[Haskell-community] Request for comment: New haskell.org download page
Michael Snoyman
michael at fpcomplete.com
Sat Sep 26 18:05:09 UTC 2015
On Fri, Sep 25, 2015 at 9:25 PM, John Wiegley <johnw at newartisans.com> wrote:
> >>>>> Michael Snoyman <michael at fpcomplete.com> writes:
>
> > There was a lot of discussion on Twitter about this thread, but almost
> none
> > of those participants wrote into this discussion. When I asked why[1], I
> got
> > (at least[2]) two forms of response:
> >
> > 1. I don't want to sign up for another mailing list just to vote
>
> I've been there before.
>
> > 2. Previous actions made it seem like the voting would be
> inconsequential to
> > the outcome
>
> This is most unfortunate.
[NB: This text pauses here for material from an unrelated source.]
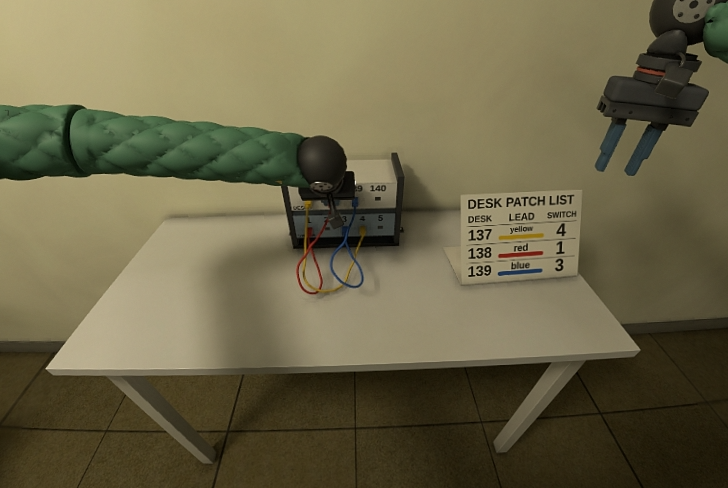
The voting certainly matters, since I'm looking
> for
> community feedback to finalize the edits.
>
> > To try and lower the barrier to entry, I created a Google Form with the
> same
> > questions as above:
>
> >
> https://docs.google.com/forms/d/1w2wKSxn5YN4LtSXYHvFT2IFw_BDaT_2cjUkP9pDeqLQ/viewform?usp=send_form
>
> Thanks for this additional data.
>
> I've counted the most votes on the ML for #4. Several of those voting for
> #4
> also voted for #5. The Google Form seems to strongly prefer #3 and #5. So
> let's drop this down to the three main choices:
>
> (A) Stack Minimal HP
> (B) Minimal HP Stack
> (C) Minimal Stack HP
>
> (A) has a very strong showing on the Google Form, but not on the ML. The
> arguments I've collected right now for not preferring (A) are:
>
> - Stack hasn't proven itself over time yet, the way cabal has.
> - Stack doesn't actually download a Haskell compiler.
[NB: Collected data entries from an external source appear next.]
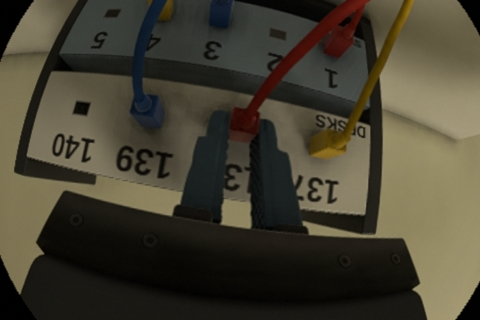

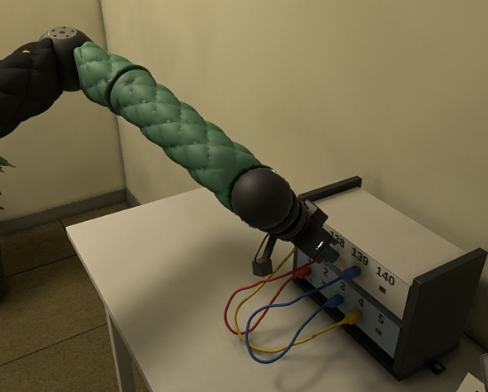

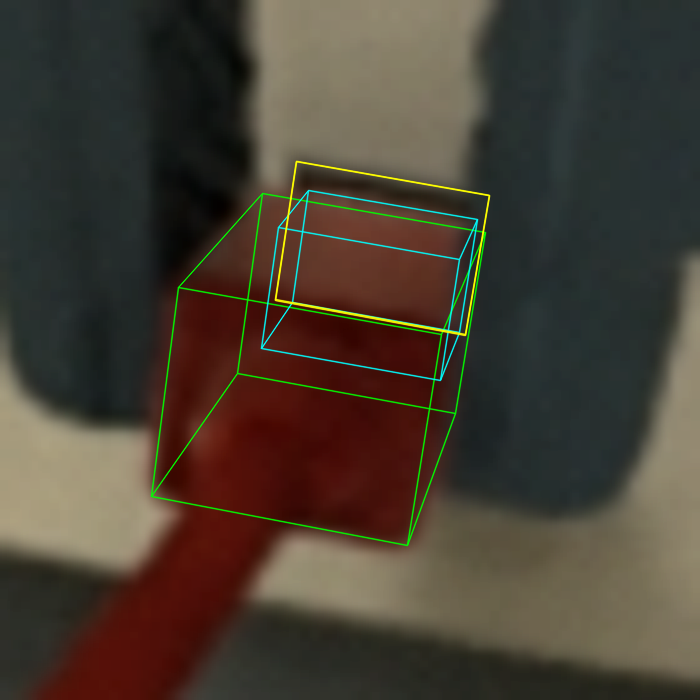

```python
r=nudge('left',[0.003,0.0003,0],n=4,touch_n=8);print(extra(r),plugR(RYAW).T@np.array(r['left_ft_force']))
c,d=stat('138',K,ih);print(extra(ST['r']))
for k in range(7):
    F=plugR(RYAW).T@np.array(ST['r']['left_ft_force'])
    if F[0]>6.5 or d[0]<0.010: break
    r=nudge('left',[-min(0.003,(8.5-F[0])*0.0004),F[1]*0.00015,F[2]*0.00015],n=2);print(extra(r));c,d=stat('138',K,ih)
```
> - Stack does not make using "ghci" easy.
>
> As for whether HP should be first or not (B or C), I don't have strong
> feelings, since we *are* going to merge the two options.
>
> I'd like to open a second round of voting now on these three options,
> unless
> someone wishes to make a case for those that were dropped.
>
> > Given the obvious sentiment around (2) mentioned above, I think it's
> > important to pay attention to what people are saying outside of this
> mailing
> > list.
>
> If you know of discussions happening elsewhere (SO, reddit, Google+, etc),
> please let me know, since I don't follow those communities. I only happened
> upon your Twitter discussion because Gabriel retweeted it.
>
> John
>
I don't think another round of voting is necessary, and I think asking for
it is a clear message of not listening to people who voted the first time.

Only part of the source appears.